(July 11, 2023)
Long-COVID is a group of health problems that either persist or begin after a typical COVID recovery period (3 months after onset), and is long-term, multi-system, and often severe. CDC COVID statistics say over 6 million Americans have been hospitalized from it and over 1 million have died (almost 400 times the deaths from the “9-11” attacks). Unvaccinated status has 6 times the risk of developing COVID and 14 times the risk of dying from it. (Most severe cases are spread from contact with someone with mild or minimal symptoms.)
 
The  most common Long-COVID symptoms are fatigue, shortness of breath, and memory problems (with possible increased future dementia risk). Every body system can be affected (to different degrees depending on previous health status, with poor health such as diabetes dramatically increasing risk of severity). These symptoms impact daily functioning, resulting in increased numbers of people staying off work or leaving their jobs, often due to chronic fatigue and low energy.
 
So many parts of the body are affected because of immune system malfunction; Long-COVID starts to act like an autoimmune disease in arteries, damaging everything else, including the immune system’s “memory function” which we depend on to protect against future recurrences. Long-COVID prevalence is estimated at 5-50% (tens of millions of Americans), depending on definition of diagnosis and severity. There are no standard lab tests for diagnosis, and no drug treatments for it. (You can’t repair biological damage with drug molecules that don’t exist in nature, because the body is made from nutrient molecules that do exist in nature.)
 
Although Long-COVID is less likely if the initial infection was milder, it can occur even after non-apparent initial cases.
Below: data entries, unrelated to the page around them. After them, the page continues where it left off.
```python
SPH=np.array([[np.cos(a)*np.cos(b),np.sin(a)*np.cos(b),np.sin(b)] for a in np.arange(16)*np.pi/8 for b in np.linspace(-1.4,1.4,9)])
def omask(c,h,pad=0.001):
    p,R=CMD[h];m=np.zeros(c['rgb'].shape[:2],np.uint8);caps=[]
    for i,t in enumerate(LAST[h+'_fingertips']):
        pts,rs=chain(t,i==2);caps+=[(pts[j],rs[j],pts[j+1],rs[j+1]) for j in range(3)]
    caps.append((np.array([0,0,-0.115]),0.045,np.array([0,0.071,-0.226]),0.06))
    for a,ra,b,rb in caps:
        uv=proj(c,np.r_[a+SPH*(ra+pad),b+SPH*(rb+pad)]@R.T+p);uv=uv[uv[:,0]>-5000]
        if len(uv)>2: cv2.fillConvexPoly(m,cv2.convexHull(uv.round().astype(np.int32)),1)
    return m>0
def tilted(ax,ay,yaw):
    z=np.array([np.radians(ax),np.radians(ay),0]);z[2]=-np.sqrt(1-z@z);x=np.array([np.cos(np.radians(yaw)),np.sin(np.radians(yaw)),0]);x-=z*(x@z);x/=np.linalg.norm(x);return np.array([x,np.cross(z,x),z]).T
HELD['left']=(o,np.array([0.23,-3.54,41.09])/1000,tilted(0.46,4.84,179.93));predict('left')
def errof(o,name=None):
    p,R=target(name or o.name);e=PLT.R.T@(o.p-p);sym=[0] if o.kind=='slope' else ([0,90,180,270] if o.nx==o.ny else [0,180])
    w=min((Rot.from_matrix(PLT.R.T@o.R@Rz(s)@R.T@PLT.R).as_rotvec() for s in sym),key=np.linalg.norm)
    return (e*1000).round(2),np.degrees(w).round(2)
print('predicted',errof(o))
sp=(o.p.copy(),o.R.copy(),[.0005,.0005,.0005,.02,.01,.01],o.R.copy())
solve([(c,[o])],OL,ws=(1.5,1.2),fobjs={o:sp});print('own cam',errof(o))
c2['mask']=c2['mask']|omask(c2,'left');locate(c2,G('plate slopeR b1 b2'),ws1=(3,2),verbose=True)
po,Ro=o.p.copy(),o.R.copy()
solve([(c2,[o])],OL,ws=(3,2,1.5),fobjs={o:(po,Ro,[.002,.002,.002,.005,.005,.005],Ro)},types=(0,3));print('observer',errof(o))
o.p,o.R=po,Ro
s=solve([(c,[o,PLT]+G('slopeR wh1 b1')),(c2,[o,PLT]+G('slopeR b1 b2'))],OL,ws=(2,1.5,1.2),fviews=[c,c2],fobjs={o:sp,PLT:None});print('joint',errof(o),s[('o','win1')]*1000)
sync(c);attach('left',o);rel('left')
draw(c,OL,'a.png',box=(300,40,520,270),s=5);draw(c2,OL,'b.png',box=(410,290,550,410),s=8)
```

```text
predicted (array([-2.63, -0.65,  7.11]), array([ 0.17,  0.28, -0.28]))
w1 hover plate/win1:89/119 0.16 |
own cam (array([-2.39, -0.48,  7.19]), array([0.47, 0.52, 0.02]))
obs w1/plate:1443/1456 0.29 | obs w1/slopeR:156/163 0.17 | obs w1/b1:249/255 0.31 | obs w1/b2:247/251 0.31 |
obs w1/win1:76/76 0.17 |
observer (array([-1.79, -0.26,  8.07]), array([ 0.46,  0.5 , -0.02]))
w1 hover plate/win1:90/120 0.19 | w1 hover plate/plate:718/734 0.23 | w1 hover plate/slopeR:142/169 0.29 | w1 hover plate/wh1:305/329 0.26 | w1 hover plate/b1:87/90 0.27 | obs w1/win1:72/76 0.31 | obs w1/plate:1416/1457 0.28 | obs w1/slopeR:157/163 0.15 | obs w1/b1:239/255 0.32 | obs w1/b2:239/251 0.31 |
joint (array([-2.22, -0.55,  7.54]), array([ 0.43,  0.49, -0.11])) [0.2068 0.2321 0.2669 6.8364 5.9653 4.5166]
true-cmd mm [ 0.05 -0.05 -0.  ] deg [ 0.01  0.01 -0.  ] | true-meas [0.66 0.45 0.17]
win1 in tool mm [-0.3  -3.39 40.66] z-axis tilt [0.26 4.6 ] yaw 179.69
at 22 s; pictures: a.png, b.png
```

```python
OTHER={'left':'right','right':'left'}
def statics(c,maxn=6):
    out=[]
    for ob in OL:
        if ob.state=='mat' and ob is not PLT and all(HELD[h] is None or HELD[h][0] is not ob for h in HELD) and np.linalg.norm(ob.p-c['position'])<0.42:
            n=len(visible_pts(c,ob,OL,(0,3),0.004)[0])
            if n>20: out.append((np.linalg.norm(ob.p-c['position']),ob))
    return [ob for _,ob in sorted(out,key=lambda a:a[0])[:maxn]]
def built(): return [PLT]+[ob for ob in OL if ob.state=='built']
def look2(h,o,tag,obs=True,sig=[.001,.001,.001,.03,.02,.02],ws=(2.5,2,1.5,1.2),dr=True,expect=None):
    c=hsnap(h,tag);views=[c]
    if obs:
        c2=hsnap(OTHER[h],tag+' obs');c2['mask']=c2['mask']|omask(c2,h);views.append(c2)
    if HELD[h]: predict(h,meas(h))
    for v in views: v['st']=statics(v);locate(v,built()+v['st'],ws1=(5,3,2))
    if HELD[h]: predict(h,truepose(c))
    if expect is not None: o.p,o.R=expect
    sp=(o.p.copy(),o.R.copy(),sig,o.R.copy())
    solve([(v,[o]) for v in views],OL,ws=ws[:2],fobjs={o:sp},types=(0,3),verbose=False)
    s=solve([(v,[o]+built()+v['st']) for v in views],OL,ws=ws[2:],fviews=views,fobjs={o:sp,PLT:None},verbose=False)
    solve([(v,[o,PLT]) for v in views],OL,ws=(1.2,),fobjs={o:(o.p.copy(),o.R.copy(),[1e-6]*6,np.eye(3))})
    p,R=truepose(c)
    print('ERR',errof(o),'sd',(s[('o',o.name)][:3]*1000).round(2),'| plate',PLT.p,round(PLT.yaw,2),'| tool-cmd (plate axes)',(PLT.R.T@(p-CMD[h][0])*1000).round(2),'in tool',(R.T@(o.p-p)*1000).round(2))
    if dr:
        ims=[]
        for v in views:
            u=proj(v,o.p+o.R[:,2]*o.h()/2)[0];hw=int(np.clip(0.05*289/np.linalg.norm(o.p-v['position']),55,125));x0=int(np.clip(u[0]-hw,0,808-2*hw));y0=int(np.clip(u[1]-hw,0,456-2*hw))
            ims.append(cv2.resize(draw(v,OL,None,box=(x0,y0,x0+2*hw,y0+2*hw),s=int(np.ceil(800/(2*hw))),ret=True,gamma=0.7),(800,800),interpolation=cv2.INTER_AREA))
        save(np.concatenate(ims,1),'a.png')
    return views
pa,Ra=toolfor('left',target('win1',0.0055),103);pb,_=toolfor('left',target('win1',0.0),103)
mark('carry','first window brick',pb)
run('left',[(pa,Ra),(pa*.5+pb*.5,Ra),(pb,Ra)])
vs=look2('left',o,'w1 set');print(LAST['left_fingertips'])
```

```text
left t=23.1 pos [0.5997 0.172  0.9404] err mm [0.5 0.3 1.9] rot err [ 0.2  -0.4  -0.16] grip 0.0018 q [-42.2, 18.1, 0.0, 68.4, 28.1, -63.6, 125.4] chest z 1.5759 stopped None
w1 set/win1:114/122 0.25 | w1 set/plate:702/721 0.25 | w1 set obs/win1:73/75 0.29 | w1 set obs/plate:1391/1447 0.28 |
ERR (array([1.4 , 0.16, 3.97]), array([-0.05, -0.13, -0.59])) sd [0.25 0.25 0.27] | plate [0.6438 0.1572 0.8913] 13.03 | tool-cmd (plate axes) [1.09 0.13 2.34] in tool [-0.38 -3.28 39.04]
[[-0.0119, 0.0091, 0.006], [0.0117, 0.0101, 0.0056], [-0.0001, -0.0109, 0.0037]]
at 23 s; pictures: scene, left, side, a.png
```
It overlaps with Chronic Fatigue Syndrome, and both can involve reactivation of old Epstein-Barr Virus (in the Herpes family of viruses, which hibernate lifelong in the nervous system).
 
Health factors with increased risk include diabetes, overweight, insulin resistance, hypertension, and lung disease, which are all mediated by biochemical inflammation. Lifestyle factors include poor nutrition, smoking, stress, and poor sleep (under 8 hours). (Sugar & high-carb diets increase risk even without diabetes.) The best lifestyle defense is to stay healthy (healthful “organic diet”, exercise, low stress, don’t smoke, low alcohol, and good-quality sleep).
 
People often ask about COVID nutritional supplements. Studies show help from antioxidants such as Vitamin C up to 2000 mg daily spread throughout the day, and Astaxanthin 1 gelcap daily (a potent oil-soluble antioxidant that penetrates cell membranes). Oil of oregano mobilizes the immune system quicker (take one gelcap immediately at onset of any viral symptoms; available at Sprouts Market; keep refrigerated for freshness). Other supportive nutrients (buy good quality) include vitamin D3 (keep blood levels of 25-OH D3 up to 50s or 60s), Magnesium, Zinc, and Selenium. (Minerals should be in chelated form for bioavailability, not as “oxide”. Anti-acid drugs interfere with absorption.)